Tucker echoed that sentiment and highlighted the firm’s work with the historic Melrose High School and its ongoing 15-acre North Memphis Grocery Store and Resource Center development. The latter is a 15-acre redevelopment of a vacant lot located in Uptown along Chelsea Avenue, University Street and Tunica Street. The $15 million to $20 million project will add a grocery store, social service facility and affordable housing. Tucker said keeping North Memphis Grocery Store in the project’s name was intentional to help shed light on food deserts. 

DOWNTOWN MEMPHIS:Eight-story mixed-use development in works near FedExForum. Here’s a look at the plans.

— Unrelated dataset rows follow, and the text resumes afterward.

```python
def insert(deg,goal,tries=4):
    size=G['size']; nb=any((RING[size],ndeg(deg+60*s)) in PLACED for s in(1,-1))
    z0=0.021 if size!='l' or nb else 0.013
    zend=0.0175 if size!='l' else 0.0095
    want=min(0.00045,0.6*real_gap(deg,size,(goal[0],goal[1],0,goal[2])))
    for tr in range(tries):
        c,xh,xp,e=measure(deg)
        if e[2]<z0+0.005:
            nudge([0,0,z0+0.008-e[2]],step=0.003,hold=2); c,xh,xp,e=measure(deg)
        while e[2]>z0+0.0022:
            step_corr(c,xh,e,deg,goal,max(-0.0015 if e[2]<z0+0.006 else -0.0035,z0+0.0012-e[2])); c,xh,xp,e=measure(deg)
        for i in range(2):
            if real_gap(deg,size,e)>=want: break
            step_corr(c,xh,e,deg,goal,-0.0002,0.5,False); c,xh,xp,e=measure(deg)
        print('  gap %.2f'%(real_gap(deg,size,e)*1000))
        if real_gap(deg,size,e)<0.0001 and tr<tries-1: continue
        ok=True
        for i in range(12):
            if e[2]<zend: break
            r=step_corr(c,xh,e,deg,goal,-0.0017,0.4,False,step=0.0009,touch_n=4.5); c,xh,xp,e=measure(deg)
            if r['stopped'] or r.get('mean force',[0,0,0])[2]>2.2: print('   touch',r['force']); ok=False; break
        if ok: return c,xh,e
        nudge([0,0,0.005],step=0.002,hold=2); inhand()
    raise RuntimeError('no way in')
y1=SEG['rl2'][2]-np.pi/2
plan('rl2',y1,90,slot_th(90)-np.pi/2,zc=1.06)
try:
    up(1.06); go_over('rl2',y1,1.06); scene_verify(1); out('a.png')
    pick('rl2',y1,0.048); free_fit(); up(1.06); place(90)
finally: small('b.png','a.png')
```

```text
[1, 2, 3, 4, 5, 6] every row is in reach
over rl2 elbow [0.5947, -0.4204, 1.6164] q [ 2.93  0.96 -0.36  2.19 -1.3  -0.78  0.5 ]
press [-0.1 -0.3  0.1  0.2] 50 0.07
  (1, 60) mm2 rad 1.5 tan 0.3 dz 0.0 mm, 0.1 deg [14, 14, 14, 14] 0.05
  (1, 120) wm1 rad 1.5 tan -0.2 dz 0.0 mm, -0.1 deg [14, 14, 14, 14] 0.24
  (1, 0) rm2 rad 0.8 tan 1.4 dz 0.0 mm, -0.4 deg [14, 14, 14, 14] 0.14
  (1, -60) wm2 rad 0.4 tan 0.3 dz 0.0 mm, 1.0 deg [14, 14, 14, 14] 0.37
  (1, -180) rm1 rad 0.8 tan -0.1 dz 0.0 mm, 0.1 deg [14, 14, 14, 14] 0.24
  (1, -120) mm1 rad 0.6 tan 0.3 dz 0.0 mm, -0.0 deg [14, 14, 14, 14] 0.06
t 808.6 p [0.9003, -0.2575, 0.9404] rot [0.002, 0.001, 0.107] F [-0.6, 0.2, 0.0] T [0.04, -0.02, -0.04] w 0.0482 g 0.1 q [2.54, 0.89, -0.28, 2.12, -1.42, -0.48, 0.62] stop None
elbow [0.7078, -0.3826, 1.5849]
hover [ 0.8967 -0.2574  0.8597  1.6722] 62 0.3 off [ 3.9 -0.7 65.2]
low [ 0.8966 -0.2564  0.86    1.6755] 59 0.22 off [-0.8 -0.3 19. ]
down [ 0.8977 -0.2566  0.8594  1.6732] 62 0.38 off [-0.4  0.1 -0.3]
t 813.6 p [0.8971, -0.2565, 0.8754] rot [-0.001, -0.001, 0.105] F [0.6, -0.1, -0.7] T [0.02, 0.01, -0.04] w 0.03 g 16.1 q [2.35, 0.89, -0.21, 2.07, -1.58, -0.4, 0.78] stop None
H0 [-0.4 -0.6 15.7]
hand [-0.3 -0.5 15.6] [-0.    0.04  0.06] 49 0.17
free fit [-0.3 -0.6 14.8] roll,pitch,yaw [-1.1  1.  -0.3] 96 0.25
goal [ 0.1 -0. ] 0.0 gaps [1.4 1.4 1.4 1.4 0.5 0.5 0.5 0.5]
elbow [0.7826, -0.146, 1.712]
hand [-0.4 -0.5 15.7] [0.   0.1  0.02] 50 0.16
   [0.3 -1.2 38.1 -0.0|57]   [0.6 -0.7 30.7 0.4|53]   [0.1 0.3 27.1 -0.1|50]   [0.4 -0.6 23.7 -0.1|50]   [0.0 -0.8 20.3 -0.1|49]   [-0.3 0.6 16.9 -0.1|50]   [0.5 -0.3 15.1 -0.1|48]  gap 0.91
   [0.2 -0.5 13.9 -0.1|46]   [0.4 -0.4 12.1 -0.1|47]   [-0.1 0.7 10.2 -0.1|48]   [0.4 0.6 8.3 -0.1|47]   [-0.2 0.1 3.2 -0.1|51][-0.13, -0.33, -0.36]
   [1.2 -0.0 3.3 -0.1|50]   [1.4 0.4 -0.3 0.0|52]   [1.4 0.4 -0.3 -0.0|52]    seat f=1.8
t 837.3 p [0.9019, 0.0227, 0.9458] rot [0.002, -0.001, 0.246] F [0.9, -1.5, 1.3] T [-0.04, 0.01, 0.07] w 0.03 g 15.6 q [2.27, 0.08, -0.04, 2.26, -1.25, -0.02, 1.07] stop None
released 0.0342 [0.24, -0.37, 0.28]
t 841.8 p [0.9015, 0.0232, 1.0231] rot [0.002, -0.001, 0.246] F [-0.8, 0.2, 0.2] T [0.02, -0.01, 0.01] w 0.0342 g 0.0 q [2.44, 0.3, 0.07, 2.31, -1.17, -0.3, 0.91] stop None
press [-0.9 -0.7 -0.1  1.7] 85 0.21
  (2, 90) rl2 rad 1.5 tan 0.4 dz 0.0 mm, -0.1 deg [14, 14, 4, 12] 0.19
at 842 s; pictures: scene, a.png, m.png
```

While the name can provide an additional educational anchor, Tucker highlighted a key component to both the Melrose High and North Memphis Grocery Store projects is sustainability.

He said providing resources and working with the community to provide additional amenities within these vacant buildings or properties is what leads to sustainability. That mixed-use helps ensure a facility remains in operation and is providing a benefit for residents and the community.   

“You want the community to have a connection to that project,” Tucker said. 

Neil Strebig is a journalist with The Commercial Appeal. He can be reached at neil.strebig@commercialappeal.com, 901-426-0679 or via X/Twitter,@neilStrebig

Notable projects Self + Tucker has contributed to around Memphis

Melrose Library & Genealogy Center | The historic Melrose High School site is expected to reopen in 2024

Clayborn Temple | The historic site recently completed the exterior renovation and Phase 2 of construction. Phase 3, interior renovation, will begin in 2024.

Memphis Innovation Corridor | In partnership with MATA, Self + Tucker, designed all 31 mConnect Bus Rapid Transit (BRT) stations

T.O. Fuller Interactive Center

Memphis Visitors Center

Big River Crossing | National Organization of Minority Architects 2017 Award for Overall Design Excellence

Stax Museum & Stax Music Academy | The museum celebrated its 20th anniversary in May

FedExForum

Universal Life Insurance Building | Leeds Certified building

National Civil Rights Museum & Legacy Building expansion

Harriet Performing Arts Center | The former fire station at 2788 Lamar Ave. was converted into the performing arts center including a 150-seat performance theater.